2 min readClues to Chromosome Crossovers
Davis, CA – Neil Hunter’s laboratory in the UC Davis College of Biological Sciences has placed another piece in the puzzle of how sexual reproduction shuffles genes while making sure sperm and eggs get the right number of chromosomes.
The basis of sexual reproduction is that a fertilized egg gets half its chromosomes from each parent ― sperm and eggs each contributing one partner in each pair of chromosomes. We humans have 23 pairs of 46 chromosomes: so our sperm or eggs have 23 chromosomes each.

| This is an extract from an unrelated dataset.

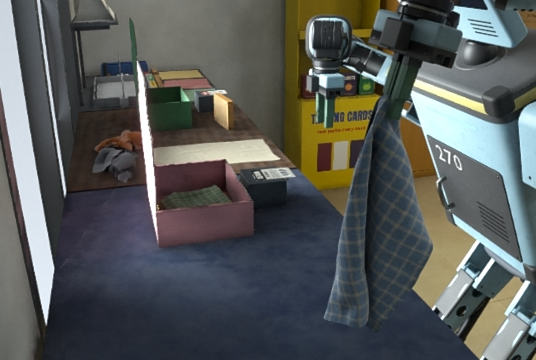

Before we get to the sex part, though, those sperm and eggs have to be formed from regular body cells that contain twice as many chromosomes. That happens through a specialized type of cell division, meiosis.

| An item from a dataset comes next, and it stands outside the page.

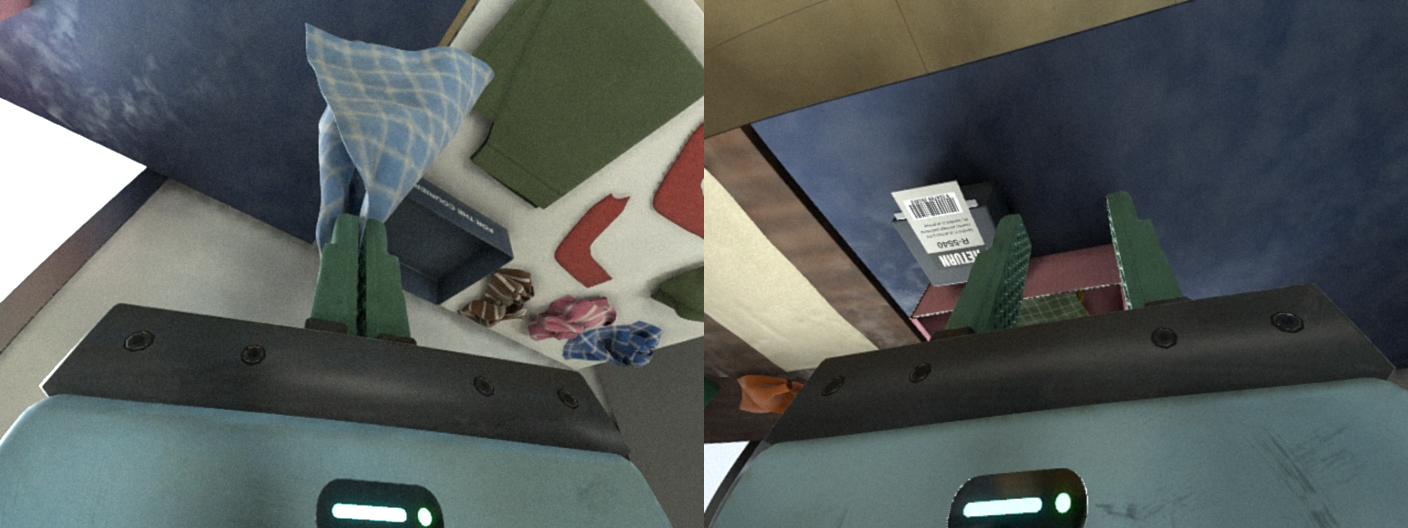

During meiosis, the couples in each pair of chromosomes have to, well, couple by “crossing over” with each other. Each chromosome pair must become connected by at least one crossover so that when the couples separate, they are delivered to separate sperm or egg cells.
These crossovers also mean that chromosomes can exchange chunks of DNA with each other, shuffling the genetic deck for the next generation. But if too few crossovers are formed, gametes end up with the wrong number for chromosomes, a situation that can cause infertility, pregnancy miscarriage or chromosomal diseases such as Down Syndrome.

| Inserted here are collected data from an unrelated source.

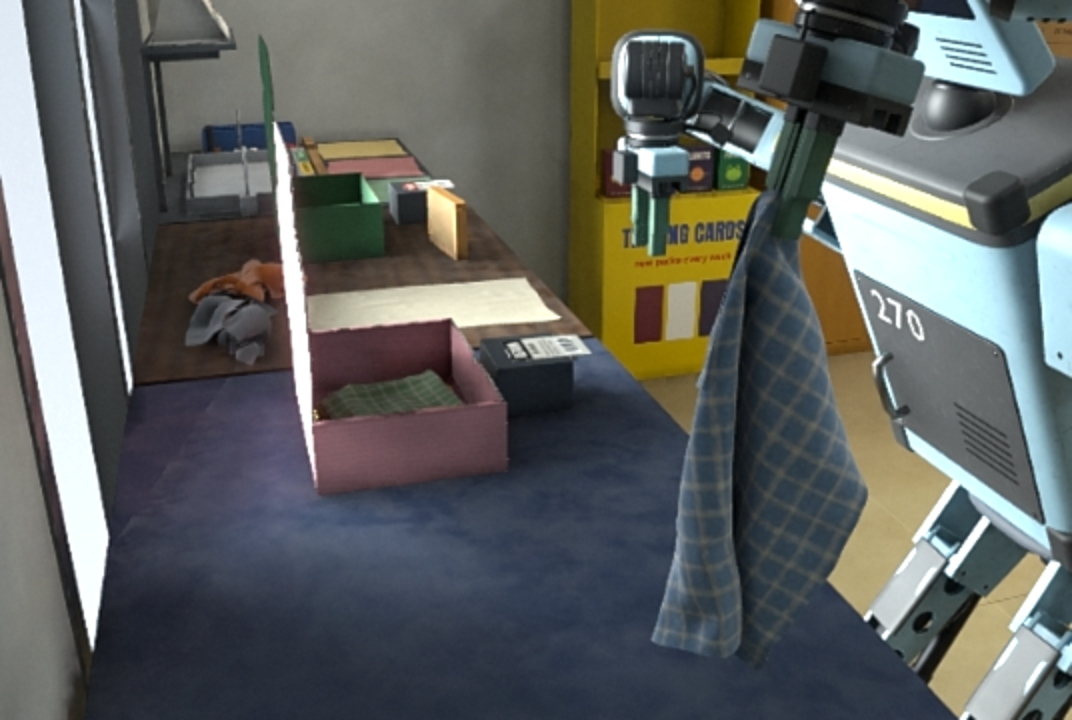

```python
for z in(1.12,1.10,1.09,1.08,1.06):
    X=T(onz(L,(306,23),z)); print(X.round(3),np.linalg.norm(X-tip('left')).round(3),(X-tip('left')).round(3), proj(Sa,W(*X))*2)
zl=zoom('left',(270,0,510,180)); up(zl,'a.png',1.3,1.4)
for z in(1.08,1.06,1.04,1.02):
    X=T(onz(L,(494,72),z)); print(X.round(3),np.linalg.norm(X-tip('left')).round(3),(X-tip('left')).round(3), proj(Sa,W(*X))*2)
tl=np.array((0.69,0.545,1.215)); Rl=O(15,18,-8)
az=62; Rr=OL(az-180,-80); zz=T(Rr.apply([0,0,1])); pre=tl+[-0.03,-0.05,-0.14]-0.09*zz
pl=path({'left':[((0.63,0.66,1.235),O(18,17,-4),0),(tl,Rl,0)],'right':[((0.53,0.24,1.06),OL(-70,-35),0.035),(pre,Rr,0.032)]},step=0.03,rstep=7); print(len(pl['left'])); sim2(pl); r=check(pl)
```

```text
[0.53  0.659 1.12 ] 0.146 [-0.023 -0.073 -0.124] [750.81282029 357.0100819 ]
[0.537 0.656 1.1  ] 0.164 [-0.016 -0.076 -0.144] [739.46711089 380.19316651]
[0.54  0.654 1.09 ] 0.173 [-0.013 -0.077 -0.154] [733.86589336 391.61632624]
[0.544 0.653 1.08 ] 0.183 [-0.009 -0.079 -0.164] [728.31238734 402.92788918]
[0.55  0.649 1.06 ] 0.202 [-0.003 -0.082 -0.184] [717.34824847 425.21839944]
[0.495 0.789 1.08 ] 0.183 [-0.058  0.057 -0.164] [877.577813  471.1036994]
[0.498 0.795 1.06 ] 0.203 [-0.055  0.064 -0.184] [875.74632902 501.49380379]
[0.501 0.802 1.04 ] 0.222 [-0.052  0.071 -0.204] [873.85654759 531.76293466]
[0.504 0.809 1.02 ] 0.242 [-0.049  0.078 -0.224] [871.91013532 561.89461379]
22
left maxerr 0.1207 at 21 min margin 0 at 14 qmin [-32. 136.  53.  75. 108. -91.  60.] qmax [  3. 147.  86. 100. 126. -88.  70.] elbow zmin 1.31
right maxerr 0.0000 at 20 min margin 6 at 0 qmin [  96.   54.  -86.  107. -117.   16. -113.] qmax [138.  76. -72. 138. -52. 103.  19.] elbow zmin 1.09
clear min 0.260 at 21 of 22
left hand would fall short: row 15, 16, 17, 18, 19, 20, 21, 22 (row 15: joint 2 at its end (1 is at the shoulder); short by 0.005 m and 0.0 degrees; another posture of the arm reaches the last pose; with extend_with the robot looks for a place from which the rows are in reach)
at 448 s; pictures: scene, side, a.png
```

Large-scale studies of human genetics have shown that the number of crossovers formed during meiosis is under genetic control. Moreover, women that make more crossovers tend to have more children. One gene suggested to control crossover numbers in humans, called Rnf212, is the subject of a new study by UC Davis researchers lead by Professor Neil Hunter.
Hunter studies how crossovers form and chromosomes separate at the UC Davis Department of Microbiology & Molecular Genetics and the Comprehensive Cancer Center. In 2009, he was awarded an early career fellowship from the Howard Hughes Medical Institute.
The latest paper from Hunter’s lab, published Feb. 10 in Nature Genetics (http://www.nature.com/ng/journal/vaop/ncurrent/abs/ng.2541.html), shows that Rnf212 is essential for crossing-over in mammalian cells. Crossovers form by a process called homologous recombination, in which chromosomes are first broken and then repaired by coupling with a matching template chromosome. Although hundreds of recombination events are started in each cell, only one or two crossovers will form between any given pair of chromosomes.
“There isn’t a special, predetermined site for a crossover. It can occur just about anywhere along a chromosome. But there has to be at least one and there always is,” Hunter said.
In a series of experiments in mouse cells, graduate student April Reynolds, Hunter and colleagues found that the RNF212 protein defines where crossovers will occur by binding to just one or two recombination sites per chromosome where it triggers the accumulation of the protein machinery that actually carries out the cutting and splicing of DNA.
Mice that lacked the gene for RNF212 were sterile. Mice that had one working copy of the gene were fertile, but on careful examination there were fewer crossovers formed while sperm and eggs were being made than in normal mice, potentially reducing fertility. It’s possible that this might be tied to some causes of infertility in humans.
It remains unclear how each pair of chromosomes always manages to crossover at least once. But Hunter says he is, “convinced that RNF212 holds
the key to understanding this unique problem in chromosome biology.”
The full author list of the paper is: April Reynolds, Huanyu Qiao, Ye Yang, Jefferson Chen, Neil Jackson, and Kajal Biswas, all in Hunter’s laboratory at UC Davis; J Kim Holloway, Cornell University; Frédéric Baudat and Bernard de Massy, Centre National de Recherche Scientifique, Montpellier, France; Jeremy Wang, University of Pennsylvania; Christer Höög, Karolinska Institutet, Stockholm, Sweden; Paula Cohen, Cornell University; & Neil Hunter.